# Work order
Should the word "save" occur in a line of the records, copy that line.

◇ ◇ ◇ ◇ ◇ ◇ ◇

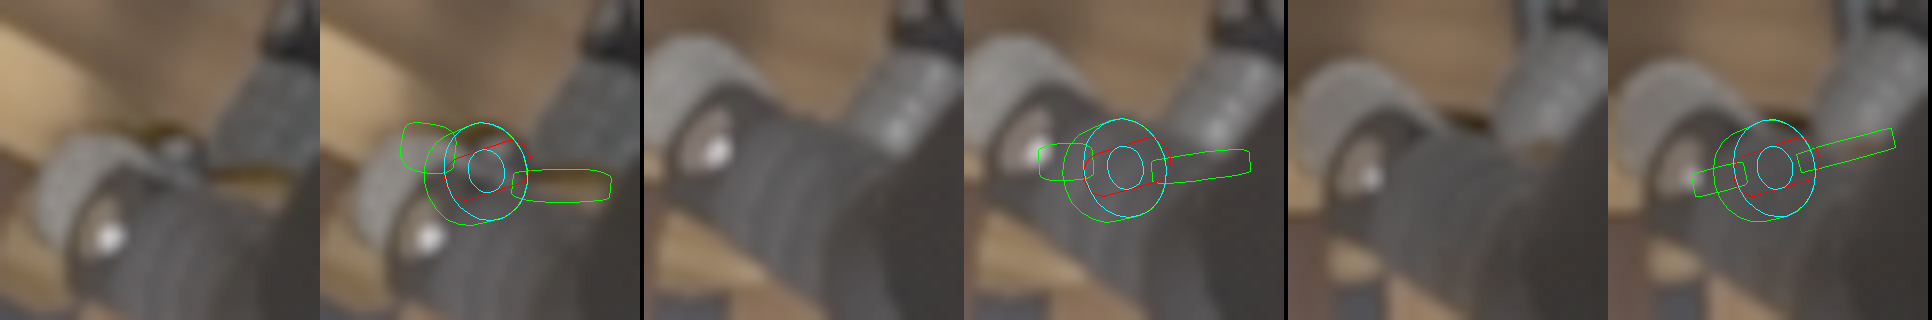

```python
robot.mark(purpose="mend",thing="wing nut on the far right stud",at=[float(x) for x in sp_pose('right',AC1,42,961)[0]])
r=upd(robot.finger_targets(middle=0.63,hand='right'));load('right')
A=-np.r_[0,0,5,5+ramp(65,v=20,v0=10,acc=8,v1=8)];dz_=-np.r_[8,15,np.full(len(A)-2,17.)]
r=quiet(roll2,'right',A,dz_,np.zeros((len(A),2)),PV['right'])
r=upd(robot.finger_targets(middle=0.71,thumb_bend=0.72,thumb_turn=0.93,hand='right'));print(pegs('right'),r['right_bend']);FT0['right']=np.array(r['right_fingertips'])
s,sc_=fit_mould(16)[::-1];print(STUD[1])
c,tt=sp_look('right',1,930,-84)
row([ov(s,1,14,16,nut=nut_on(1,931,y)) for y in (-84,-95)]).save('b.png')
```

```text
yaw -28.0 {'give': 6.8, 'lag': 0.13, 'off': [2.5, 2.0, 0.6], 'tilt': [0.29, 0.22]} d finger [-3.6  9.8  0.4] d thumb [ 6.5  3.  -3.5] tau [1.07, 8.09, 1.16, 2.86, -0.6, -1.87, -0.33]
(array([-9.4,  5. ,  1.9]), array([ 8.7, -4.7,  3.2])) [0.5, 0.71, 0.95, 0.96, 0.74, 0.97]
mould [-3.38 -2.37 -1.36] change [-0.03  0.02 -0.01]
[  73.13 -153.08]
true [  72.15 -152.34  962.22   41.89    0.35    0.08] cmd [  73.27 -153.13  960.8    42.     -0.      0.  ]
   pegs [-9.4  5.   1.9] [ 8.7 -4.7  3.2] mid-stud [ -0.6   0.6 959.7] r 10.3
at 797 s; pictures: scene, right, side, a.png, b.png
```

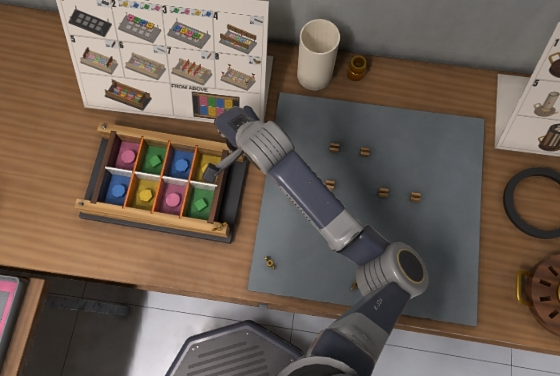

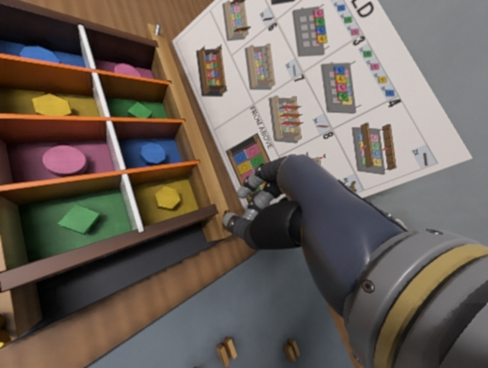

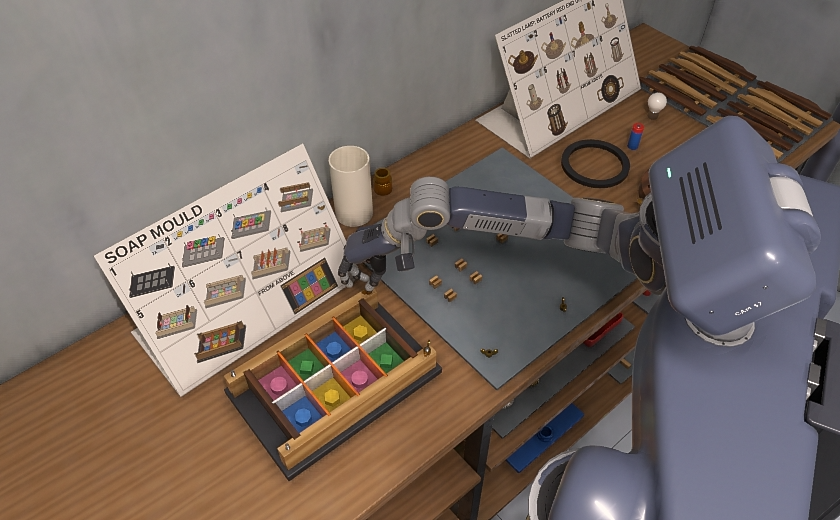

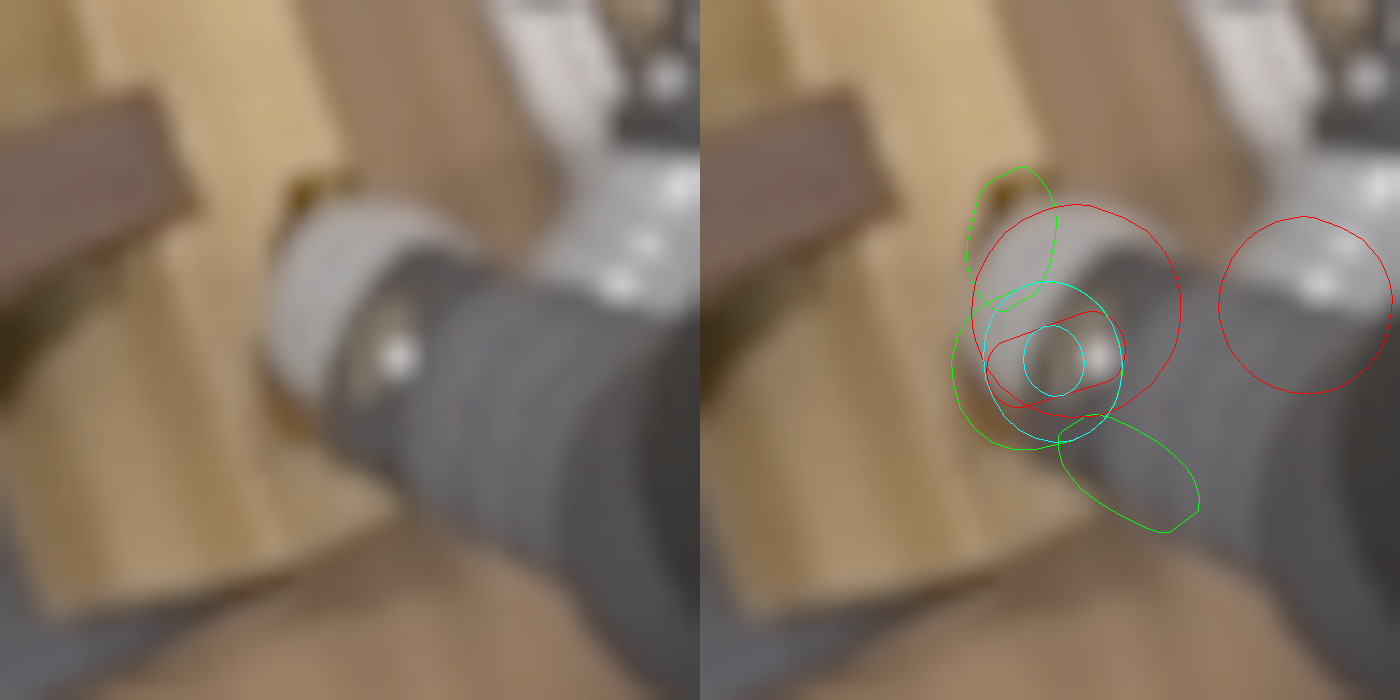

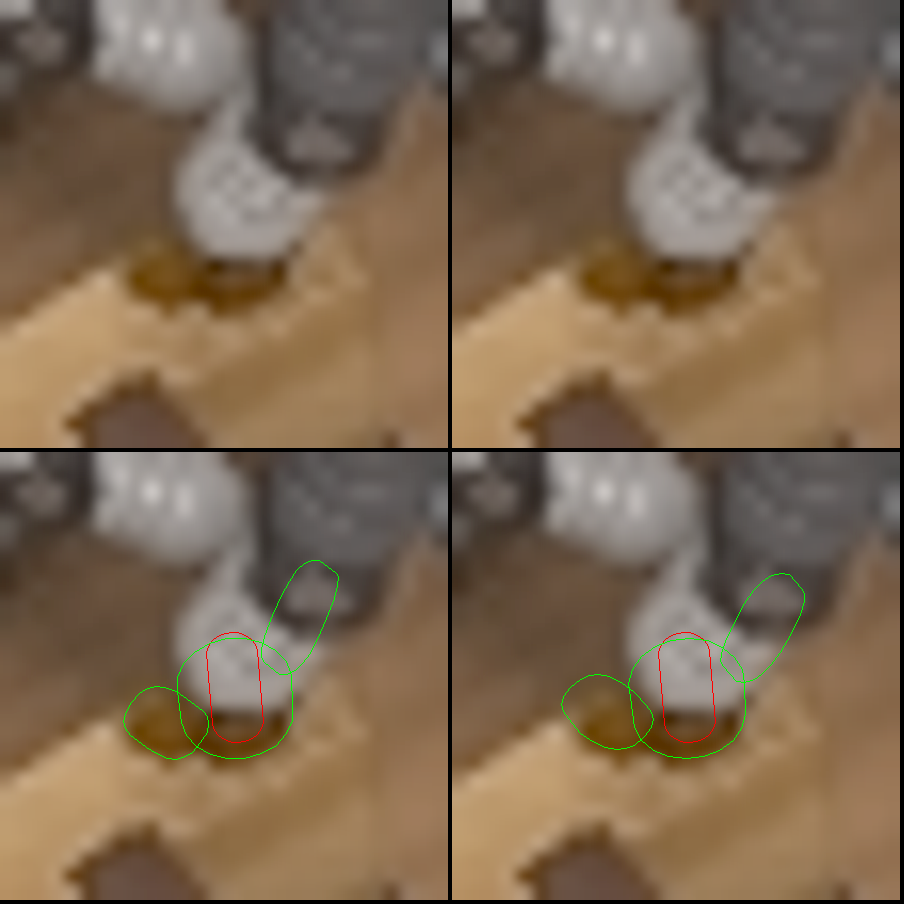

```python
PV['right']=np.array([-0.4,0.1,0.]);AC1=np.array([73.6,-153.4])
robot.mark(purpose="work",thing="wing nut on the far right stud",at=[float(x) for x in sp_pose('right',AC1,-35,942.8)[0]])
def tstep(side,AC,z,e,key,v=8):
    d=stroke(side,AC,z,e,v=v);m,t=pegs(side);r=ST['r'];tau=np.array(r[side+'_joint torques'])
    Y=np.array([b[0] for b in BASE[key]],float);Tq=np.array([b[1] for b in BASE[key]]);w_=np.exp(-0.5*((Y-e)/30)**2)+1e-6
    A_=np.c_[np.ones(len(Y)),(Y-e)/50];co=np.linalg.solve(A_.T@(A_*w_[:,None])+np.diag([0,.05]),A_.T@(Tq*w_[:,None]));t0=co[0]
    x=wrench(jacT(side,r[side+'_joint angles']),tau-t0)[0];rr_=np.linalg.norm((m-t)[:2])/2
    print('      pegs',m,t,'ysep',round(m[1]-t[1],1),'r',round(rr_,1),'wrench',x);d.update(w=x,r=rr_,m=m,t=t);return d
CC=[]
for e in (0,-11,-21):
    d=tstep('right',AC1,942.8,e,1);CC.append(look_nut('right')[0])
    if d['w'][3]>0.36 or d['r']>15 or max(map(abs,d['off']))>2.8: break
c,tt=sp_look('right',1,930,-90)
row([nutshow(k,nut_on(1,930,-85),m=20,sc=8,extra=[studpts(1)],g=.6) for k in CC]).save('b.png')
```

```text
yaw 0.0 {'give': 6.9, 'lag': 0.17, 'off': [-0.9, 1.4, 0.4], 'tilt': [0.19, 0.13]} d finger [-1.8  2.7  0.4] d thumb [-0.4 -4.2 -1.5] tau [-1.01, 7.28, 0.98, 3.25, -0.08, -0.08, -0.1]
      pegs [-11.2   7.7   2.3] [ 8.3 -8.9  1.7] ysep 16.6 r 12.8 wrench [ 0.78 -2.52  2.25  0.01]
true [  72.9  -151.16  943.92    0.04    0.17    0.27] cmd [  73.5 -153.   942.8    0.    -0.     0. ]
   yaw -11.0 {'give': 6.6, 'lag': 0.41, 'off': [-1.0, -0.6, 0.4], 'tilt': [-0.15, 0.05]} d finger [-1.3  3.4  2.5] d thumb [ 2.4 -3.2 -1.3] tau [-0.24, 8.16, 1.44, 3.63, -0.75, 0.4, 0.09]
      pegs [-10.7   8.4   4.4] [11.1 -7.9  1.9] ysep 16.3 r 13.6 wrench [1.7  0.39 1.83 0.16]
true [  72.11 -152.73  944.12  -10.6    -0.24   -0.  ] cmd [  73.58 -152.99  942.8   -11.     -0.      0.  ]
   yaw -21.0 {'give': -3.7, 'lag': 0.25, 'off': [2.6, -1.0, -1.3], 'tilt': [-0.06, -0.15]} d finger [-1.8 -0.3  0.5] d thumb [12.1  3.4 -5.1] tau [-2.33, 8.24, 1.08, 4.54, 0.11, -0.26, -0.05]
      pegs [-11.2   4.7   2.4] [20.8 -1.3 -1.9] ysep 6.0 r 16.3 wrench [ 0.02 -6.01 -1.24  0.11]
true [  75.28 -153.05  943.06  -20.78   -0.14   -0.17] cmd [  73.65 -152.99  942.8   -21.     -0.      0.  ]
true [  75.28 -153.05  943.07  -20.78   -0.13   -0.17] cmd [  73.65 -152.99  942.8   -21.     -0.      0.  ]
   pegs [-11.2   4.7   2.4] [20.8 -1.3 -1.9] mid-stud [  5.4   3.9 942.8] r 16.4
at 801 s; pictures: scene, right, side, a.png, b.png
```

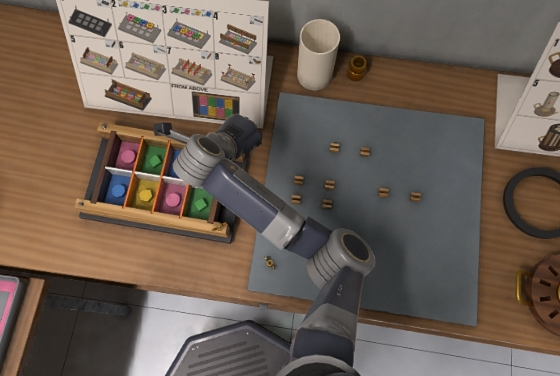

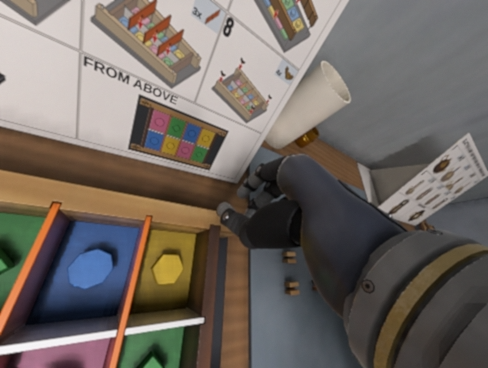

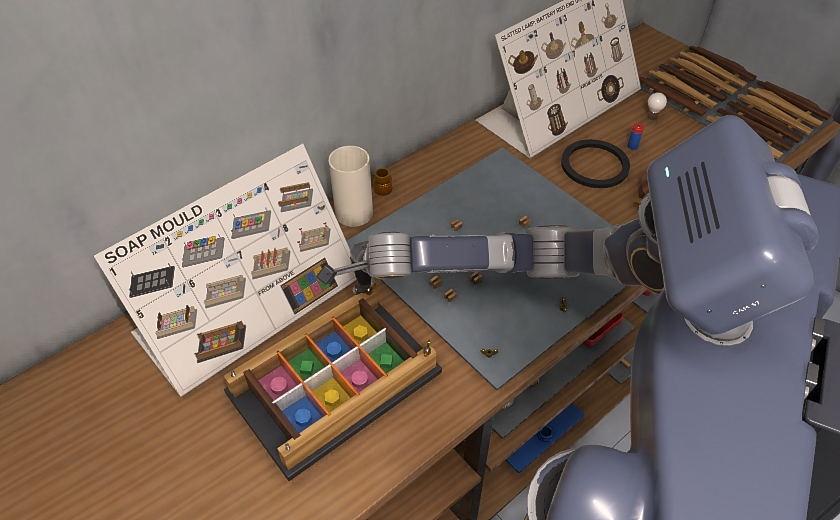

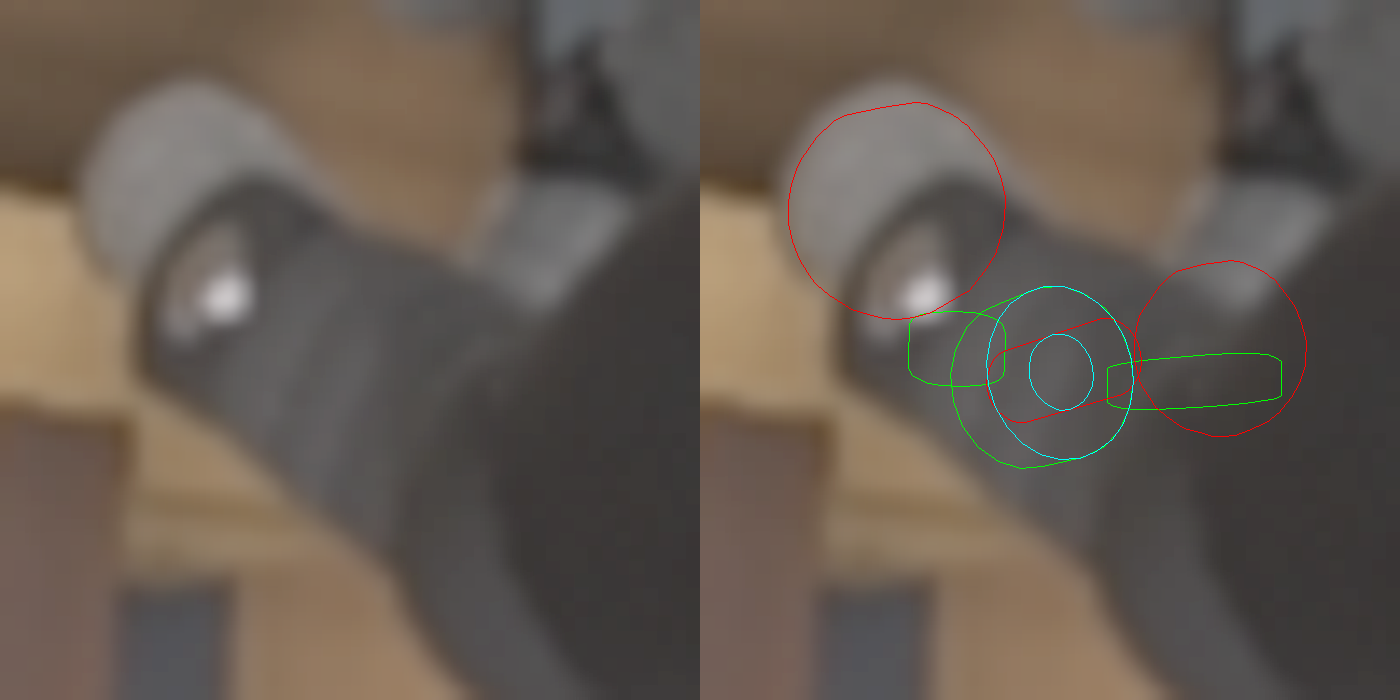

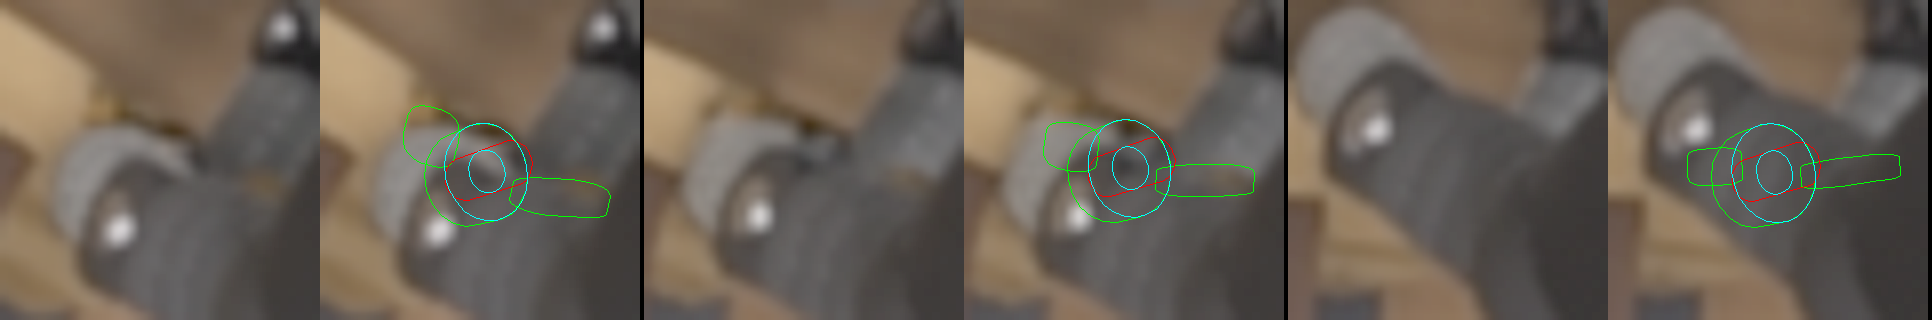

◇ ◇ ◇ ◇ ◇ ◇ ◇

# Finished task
row([ov(s,1,14,16,nut=nut_on(1,931,y)) for y in (-84,-95)]).save('b.png')
row([nutshow(k,nut_on(1,930,-85),m=20,sc=8,extra=[studpts(1)],g=.6) for k in CC]).save('b.png')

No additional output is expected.